民法典合同編綠色化的理論路徑
合同立法不僅要建立在社會現實基礎之上,也需要相對明確的理論指導以整合繁雜的制度規范、形成內在邏輯一致的制度體系。在民法典合同編的制定中落實綠色原則的要求,應當適應合同法理論的發展趨勢以關系契約理論為指導設計綠色化的合同制度具體規范。
民法社會化的發展方向需要合同法超越純粹個人主義的契約觀,社會發展變化也要求重新審視合同自由原則。綠色原則是在民法社會化的背景下進入《民法總則》,民法典合同編的綠色化也是社會化的體現,即“為使社會共同生活之增進,法律即強使人負擔特定之義務,限制或剝奪其某種權利。”民法社會化在形式上限制了意思自治,但實質上并不是對私法自治的否定,而是以私法自治為前提和基礎,在私法自治的框架內完成對絕對自由觀念的超越,充分認識“私法自治中個人意志與國家意志相互交錯的特性,”謀求私人權利與公共利益的調和。

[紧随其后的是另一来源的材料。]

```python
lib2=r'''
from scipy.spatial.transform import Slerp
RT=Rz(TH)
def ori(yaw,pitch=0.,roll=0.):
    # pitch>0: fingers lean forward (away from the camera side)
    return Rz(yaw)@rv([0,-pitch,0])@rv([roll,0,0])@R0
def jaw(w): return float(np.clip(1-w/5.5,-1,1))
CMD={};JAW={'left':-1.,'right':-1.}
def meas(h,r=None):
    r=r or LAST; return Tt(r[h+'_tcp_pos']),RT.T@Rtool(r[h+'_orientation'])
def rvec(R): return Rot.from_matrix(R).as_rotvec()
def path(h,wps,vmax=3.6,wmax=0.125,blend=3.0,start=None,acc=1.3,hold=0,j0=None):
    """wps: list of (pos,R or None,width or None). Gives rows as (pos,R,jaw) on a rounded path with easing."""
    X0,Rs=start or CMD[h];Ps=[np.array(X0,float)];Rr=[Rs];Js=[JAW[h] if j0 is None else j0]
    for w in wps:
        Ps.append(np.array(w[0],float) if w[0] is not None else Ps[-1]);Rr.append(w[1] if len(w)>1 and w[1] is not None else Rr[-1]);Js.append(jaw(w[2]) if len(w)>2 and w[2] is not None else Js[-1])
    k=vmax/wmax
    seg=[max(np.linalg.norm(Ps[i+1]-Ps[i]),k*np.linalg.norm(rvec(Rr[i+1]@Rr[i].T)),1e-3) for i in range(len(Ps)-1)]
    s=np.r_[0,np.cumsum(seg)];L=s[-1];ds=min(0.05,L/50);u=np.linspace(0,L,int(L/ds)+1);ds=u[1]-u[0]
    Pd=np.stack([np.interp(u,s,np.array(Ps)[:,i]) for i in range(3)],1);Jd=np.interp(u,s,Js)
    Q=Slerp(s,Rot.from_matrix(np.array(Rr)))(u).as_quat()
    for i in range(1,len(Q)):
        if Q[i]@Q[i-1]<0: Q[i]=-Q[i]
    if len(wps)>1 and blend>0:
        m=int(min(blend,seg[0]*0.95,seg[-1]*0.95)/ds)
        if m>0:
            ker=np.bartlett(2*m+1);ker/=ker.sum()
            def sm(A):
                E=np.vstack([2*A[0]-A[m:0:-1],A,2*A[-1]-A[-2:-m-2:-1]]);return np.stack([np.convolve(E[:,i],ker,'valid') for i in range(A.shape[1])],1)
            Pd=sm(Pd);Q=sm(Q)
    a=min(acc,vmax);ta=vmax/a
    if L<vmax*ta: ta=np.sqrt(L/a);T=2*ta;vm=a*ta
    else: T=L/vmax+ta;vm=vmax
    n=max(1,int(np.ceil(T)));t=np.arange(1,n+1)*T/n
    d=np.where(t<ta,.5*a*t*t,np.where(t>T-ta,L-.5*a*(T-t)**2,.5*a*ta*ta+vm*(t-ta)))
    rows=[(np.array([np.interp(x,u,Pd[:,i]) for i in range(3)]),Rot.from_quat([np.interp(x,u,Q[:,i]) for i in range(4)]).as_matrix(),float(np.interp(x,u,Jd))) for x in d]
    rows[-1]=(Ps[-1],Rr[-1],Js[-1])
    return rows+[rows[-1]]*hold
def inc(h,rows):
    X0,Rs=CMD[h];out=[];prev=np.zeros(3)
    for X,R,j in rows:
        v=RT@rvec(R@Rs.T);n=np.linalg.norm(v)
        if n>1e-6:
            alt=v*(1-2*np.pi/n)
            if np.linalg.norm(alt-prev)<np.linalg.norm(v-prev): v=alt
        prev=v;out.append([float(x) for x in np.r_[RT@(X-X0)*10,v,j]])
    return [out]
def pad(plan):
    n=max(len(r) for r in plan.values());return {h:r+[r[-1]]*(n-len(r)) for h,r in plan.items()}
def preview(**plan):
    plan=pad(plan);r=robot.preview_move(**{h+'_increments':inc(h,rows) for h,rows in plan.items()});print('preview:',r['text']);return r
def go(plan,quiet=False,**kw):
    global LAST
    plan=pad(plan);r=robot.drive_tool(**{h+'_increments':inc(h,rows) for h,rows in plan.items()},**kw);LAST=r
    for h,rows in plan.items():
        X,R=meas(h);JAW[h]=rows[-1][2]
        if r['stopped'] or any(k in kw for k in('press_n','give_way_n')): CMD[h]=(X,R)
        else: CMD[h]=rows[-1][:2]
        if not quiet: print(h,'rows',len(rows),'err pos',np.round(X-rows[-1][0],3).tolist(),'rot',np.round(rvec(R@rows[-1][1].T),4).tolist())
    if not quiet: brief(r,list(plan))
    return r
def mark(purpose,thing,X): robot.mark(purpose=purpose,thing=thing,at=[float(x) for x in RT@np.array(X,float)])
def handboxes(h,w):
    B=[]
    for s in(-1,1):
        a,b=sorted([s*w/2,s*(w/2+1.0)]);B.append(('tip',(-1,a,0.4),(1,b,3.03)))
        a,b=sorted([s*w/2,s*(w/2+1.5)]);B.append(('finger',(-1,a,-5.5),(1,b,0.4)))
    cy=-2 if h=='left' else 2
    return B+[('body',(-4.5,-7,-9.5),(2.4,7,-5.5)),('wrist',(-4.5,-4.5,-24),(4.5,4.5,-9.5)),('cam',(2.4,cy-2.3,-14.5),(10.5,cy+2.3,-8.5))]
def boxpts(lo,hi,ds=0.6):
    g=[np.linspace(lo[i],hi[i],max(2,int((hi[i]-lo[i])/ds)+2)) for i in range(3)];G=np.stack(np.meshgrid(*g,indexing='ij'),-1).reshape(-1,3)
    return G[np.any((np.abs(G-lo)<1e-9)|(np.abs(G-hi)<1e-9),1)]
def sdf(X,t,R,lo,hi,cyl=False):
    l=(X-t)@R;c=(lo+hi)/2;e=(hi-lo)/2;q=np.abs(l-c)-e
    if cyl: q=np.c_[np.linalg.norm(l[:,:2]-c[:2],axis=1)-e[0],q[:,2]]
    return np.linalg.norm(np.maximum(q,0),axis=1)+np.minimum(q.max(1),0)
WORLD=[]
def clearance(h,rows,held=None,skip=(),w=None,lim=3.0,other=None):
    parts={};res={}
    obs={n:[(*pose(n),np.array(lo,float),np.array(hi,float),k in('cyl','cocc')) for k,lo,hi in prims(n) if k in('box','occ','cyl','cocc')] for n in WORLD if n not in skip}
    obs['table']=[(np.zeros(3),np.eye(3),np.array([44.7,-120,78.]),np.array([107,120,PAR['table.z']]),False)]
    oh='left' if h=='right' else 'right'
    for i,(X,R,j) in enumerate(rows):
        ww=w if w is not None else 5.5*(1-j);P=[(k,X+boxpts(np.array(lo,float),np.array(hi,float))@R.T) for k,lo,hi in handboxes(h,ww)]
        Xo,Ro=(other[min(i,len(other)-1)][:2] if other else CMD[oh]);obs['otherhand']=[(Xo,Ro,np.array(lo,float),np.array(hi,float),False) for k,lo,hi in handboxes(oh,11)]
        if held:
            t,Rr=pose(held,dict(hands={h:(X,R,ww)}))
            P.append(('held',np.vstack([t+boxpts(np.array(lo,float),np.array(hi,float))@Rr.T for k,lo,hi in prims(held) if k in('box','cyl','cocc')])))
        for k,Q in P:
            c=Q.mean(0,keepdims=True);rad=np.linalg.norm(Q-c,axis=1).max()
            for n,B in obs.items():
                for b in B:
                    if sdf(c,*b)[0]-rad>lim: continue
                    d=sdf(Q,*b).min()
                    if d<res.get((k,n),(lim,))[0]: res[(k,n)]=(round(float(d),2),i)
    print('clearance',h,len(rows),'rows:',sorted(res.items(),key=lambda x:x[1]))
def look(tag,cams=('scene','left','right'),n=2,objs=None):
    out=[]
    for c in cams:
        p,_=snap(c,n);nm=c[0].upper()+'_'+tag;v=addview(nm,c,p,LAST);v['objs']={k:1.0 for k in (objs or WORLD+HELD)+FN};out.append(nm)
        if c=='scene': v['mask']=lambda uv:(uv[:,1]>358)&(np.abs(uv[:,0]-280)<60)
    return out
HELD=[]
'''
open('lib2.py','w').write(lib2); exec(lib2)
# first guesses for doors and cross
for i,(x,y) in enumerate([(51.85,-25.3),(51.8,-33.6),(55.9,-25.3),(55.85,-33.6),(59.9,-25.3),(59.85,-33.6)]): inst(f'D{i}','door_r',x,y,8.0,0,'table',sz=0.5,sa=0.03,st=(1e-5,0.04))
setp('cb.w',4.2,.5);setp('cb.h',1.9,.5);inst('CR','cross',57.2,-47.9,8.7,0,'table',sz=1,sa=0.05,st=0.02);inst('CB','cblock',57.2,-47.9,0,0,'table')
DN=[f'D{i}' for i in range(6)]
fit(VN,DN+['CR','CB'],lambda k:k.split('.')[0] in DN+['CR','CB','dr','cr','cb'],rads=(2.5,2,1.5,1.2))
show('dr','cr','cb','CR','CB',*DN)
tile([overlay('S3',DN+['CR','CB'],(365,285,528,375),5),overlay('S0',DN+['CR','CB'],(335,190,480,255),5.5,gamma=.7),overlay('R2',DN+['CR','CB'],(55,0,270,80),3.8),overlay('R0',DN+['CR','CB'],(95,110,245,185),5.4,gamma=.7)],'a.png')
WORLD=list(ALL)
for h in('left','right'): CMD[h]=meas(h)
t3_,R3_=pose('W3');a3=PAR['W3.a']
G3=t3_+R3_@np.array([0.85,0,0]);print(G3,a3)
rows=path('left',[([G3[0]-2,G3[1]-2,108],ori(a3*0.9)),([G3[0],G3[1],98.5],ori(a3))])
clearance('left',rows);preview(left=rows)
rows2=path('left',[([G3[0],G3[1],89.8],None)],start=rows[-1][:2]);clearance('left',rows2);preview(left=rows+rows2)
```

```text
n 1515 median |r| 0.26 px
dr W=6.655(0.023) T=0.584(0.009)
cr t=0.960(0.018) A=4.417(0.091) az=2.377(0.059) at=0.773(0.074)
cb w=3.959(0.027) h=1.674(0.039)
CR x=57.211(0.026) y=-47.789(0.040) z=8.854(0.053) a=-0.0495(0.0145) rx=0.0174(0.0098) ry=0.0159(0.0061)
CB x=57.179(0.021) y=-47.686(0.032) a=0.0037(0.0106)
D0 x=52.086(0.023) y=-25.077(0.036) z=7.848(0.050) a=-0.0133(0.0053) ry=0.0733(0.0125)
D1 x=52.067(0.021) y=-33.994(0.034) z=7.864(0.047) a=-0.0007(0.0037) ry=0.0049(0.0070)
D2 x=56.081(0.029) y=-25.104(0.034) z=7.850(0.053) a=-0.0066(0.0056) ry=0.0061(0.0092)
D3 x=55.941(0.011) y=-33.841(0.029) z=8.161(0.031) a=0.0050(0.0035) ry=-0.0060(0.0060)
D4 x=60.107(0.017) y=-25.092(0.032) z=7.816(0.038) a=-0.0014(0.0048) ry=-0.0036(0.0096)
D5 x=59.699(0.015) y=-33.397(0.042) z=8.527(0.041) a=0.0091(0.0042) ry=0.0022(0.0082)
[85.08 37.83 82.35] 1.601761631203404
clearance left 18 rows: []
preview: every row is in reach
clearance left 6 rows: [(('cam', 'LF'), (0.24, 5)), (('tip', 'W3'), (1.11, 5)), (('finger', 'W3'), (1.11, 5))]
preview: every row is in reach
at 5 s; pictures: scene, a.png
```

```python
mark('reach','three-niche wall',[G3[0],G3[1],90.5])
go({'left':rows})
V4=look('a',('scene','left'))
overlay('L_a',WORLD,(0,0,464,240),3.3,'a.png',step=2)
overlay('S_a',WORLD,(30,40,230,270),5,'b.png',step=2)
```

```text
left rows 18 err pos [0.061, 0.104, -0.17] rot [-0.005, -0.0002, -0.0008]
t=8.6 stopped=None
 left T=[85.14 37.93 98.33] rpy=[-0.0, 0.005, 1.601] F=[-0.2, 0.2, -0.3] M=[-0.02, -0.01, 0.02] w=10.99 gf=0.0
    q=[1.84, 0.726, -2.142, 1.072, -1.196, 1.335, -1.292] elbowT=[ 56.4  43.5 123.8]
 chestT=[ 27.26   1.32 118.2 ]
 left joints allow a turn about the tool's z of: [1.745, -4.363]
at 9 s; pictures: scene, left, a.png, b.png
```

近現代合同法上對于個人意思自治的推崇在特定的歷史條件下有其積極意義,但是在社會經濟基礎和文化觀念都有顯著不同的當代中國社會,需要重新認識合同自由、對近現代合同法的理論和制度加以改造,超越個人主義、從社會整體的角度理解和重構合同制度,包括吸納環境保護思想并支撐綠色發展。
合同法領域的關系契約理論代表了民法社會化的發展方向,也可以為民法典合同編的綠色化提供理論資源。“關系”已經成為重新認識自我與社會的重要視角,“意義在互動中產生”。關系契約理論從“關系”角度理解合同,超越了原子論的個人主義立場,更契合作為當事人之間交往方式的合同的本質和形式特征。19世紀個人主義張揚時代對個人自由的過度強調在其產生之初就背離了社會需要,“當事人期望他們的義務是什么就是什么”無法形成有效的社會合作。在合同法的個人主義和自由主義基礎已經動搖的背景下,關系契約理論和關系契約法應當成為我國合法立法的指導,這在《合同法》中已經有所體現。關系契約理論主張從社會角度重新認識現代契約關系,例如責任的來源既有當事人的承諾,又有關系本身以及為關系的運作提供結構的外部社會;有些交易的統一性是從外部施加的,經常與當事人個人的目標發生不一致,這就使從社會關系的外部角度對合同施加約束成為必要和可能,此類對合同當事人責任和目標的限制體現了民法社會化發展方向,是合同法調整其基本定位和規范策略的基本路徑。民法典合同編應繼續運用關系契約理論發揮“關系”本身的特定價值和規范導引作用,從社會價值的強調完成對個體意思自治的價值超越,并肯定或者進一步推動在第三人利益合同、合同附隨義務、公序良俗原則等方面體現為實定法規則,從而合同法制度層面對個人主義的揚棄。
環境問題的公共性是對個人原子化存在的否定,社會個體必然經由環境而產生某種聯系,從而彰顯了個體相互之間的“關系性”存在,合同制度的綠色化就是要承認并適當規范這種個體間關系。從合同法理論和實踐發展方向來看,關系契約理論也應當成為綠色原則進入合同制度具體規范的理論路徑,最終形成立足于當事人意思之形成、范圍和效果之限定的合同法內生規則。這些規則在性質上不同于直接限縮當事人意思自治范圍的法律和行政法規規定的強制性規定,是在公法強制的框架之內、在尊重當事人意思自治的基礎之上,否定絕對的個人自由、在“關系”意義上重新認識個人自由而進行的制度設計,因此不是通過引致規定引入合同制度,而應當規定于合同制度的立法文本之中,以具體的規則設計完成合同制度的綠色化、在合同領域實現民法綠色原則。